At Venice, where his
father went to superintend the printing of the Amadigi (1560), these
influences continued. He found himself the pet and prodigy of a
distinguished literary circle. But Bernardo had suffered in his own
career so seriously from dependence on the Muses and the nobility
that he now determined on a lucrative profession for his son.

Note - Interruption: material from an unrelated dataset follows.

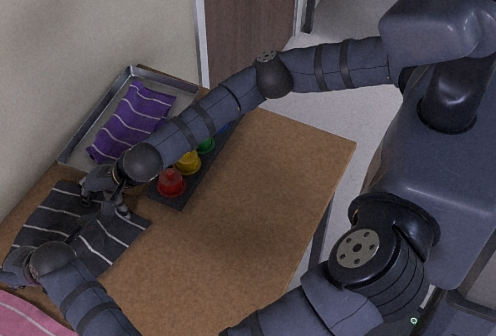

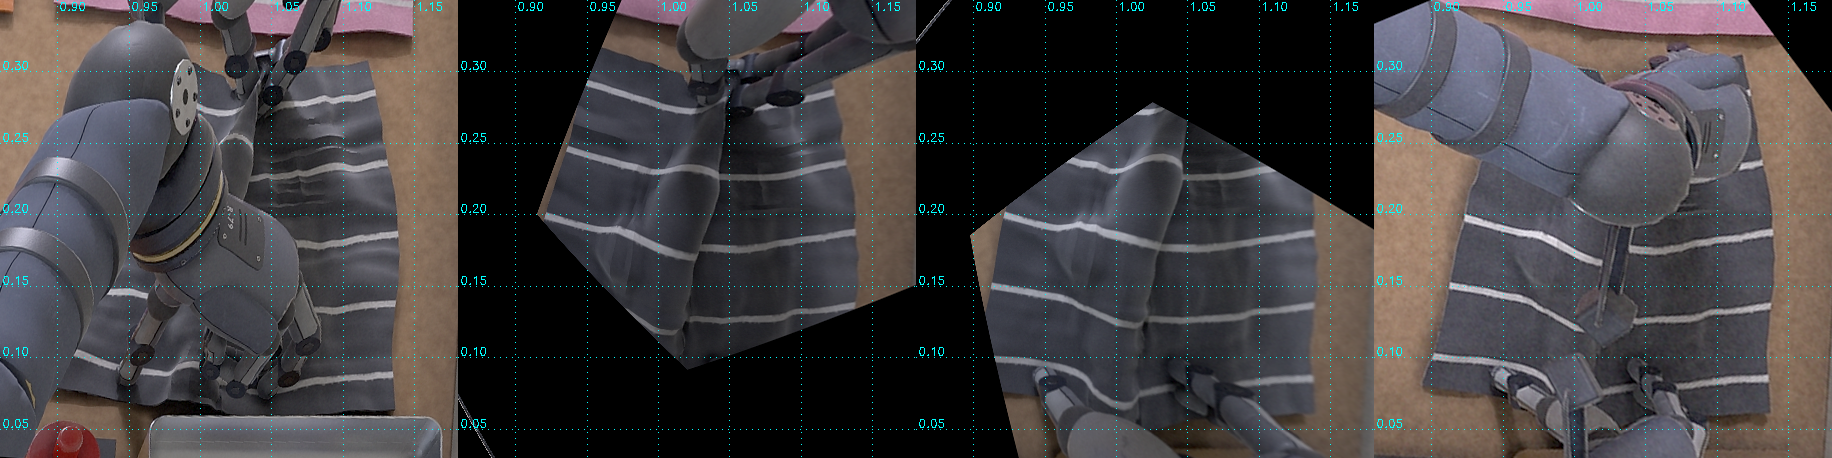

Torquato was sent to study law at Padua. Instead of
applying himself to law, the young man bestowed all his attention
upon philosophy and
poetry. Before the end of 1562, he had produced
a narrative poem called Rinaldo, which was meant to combine the
regularity of the Virgilian with the attractions of the romantic
epic.
In the attainment of this object, and in all the minor qualities of
style and handling, Rinaldo showed such marked originality that its
author was proclaimed the most promising poet of his time. The
flattered father allowed it to be printed; and, after a short
period of study at Bologna, he
consented to his sons entering the service of Cardinal Luigi
d'Este.
France and Ferrara
In 1565, Tasso for the first time set foot in that castle at Ferrara which was destined for him to be the scene of so many glories, and such cruel sufferings. After the publication of Rinaldo he had expressed his views upon the epic in some Discourses on the Art of Poetry, which committed him to a distinct theory and gained for him the additional celebrity of a philosophical critic. The age was nothing if not critical; but it may be esteemed a misfortune for the future author of the Gerusalemme that he should have started with pronounced opinions upon art. Essentially a poet of impulse and instinct, he was hampered in production by his own rules.The five years between 1565 and 1570 seem to have been
the happiest of Tasso's life, although his father's death in
1569 caused
his affectionate nature profound pain. Young, handsome,
accomplished in all the exercises of a well-bred gentleman,
accustomed to the society of the great and learned, illustrious by
his published works in verse and prose, he
became the idol of the most brilliant court in Italy. The
princesses Lucrezia
and Leonora
d'Este, both unmarried, both his seniors by about ten years,
took him under their protection. He was admitted to their
familiarity. He owed much to the constant kindness of both sisters.
In 1570 he
travelled to Paris with the
cardinal.
Frankness of speech and a certain habitual want
of tact caused a disagreement with his worldly patron. He left
France next year, and took service under Duke
Alfonso II of Ferrara. The most important events in Tasso's
biography during the following four years are the publication of
the Aminta
in 1573 and
the completion of the Gerusalemme
Liberata in 1574. The Aminta is a
pastoral drama of very simple plot, but of exquisite lyrical charm.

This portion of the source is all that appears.